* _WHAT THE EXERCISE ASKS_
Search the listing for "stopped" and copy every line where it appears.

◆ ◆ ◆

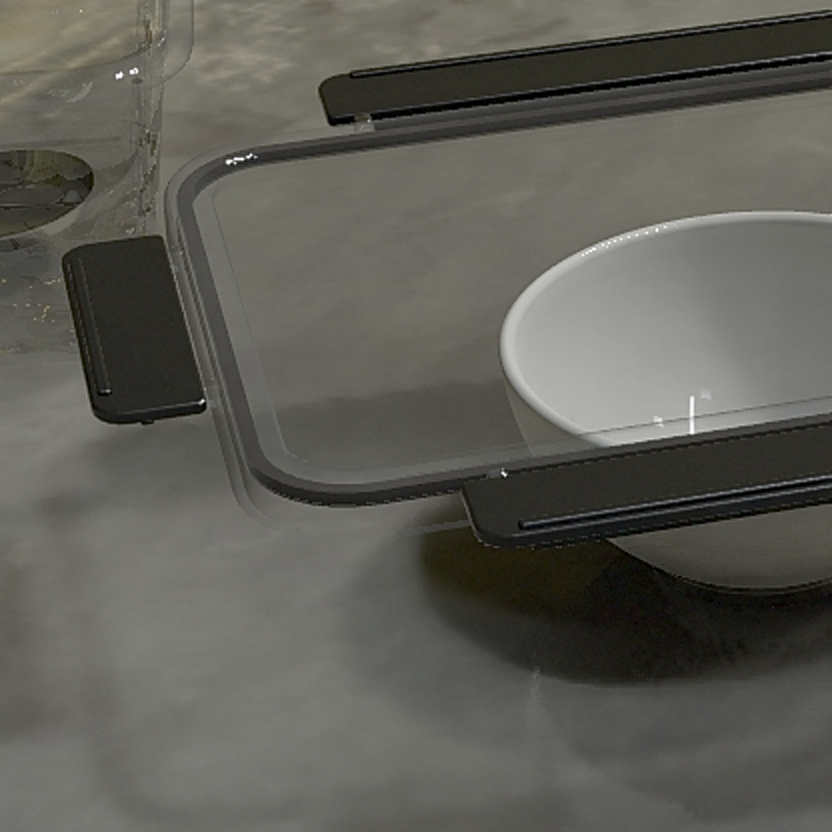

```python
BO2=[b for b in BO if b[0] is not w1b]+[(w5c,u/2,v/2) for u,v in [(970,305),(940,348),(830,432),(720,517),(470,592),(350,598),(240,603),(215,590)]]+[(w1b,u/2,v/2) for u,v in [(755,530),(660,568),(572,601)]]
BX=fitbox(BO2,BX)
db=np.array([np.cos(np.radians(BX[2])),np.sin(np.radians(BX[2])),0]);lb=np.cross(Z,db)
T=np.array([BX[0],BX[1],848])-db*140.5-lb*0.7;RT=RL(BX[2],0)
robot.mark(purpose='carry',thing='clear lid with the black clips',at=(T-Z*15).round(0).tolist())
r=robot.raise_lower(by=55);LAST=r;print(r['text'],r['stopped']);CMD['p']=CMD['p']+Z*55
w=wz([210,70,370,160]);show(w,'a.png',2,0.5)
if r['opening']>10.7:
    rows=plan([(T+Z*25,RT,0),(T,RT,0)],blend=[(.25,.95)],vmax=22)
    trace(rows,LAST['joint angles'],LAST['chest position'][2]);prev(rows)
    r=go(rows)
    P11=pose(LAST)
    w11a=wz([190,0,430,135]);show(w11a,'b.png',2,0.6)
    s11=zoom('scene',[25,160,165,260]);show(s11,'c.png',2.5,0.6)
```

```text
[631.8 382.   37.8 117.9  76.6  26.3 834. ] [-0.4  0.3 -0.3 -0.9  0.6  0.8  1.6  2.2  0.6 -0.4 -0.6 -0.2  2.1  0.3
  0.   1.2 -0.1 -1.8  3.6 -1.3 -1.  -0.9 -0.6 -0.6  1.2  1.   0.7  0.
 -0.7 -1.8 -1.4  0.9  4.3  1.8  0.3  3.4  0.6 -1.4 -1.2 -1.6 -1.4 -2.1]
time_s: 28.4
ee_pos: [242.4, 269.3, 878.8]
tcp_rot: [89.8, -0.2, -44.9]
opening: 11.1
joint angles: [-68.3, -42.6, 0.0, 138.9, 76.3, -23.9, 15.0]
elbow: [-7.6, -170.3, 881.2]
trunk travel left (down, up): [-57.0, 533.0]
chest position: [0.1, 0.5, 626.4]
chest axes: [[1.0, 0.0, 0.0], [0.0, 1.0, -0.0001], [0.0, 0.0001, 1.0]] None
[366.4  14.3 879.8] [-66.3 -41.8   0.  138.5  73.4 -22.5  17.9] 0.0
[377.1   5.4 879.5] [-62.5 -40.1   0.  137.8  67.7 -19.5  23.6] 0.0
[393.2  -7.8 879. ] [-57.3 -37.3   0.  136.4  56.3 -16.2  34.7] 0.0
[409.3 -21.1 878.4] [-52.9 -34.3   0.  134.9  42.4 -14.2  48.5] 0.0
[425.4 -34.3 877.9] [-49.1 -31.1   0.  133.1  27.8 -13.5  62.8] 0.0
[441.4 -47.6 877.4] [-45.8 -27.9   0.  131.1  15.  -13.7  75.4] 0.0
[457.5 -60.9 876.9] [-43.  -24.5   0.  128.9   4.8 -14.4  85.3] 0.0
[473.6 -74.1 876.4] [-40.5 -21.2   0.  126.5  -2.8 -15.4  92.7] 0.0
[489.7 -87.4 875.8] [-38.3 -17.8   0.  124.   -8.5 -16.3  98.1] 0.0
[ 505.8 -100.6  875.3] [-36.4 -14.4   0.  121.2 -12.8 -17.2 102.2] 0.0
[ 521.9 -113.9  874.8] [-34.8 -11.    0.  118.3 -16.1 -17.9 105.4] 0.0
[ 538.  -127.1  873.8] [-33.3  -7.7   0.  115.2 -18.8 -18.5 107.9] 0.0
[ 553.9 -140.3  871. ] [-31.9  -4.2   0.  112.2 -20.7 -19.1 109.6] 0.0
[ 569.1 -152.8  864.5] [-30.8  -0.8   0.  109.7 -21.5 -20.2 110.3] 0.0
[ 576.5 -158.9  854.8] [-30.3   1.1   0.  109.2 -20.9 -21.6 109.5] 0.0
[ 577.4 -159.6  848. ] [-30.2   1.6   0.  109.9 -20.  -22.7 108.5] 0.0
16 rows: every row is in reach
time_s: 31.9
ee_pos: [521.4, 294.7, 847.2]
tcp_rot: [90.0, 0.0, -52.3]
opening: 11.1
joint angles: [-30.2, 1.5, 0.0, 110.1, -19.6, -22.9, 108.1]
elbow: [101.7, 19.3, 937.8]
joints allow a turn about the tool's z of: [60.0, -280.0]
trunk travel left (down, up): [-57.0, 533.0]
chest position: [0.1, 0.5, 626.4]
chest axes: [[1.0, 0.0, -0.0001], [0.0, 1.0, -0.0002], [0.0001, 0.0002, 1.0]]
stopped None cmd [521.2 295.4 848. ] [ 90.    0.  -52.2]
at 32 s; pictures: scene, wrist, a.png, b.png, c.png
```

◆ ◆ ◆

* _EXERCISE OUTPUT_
r=robot.raise_lower(by=55);LAST=r;print(r['text'],r['stopped']);CMD['p']=CMD['p']+Z*55
stopped None cmd [521.2 295.4 848. ] [ 90.    0.  -52.2]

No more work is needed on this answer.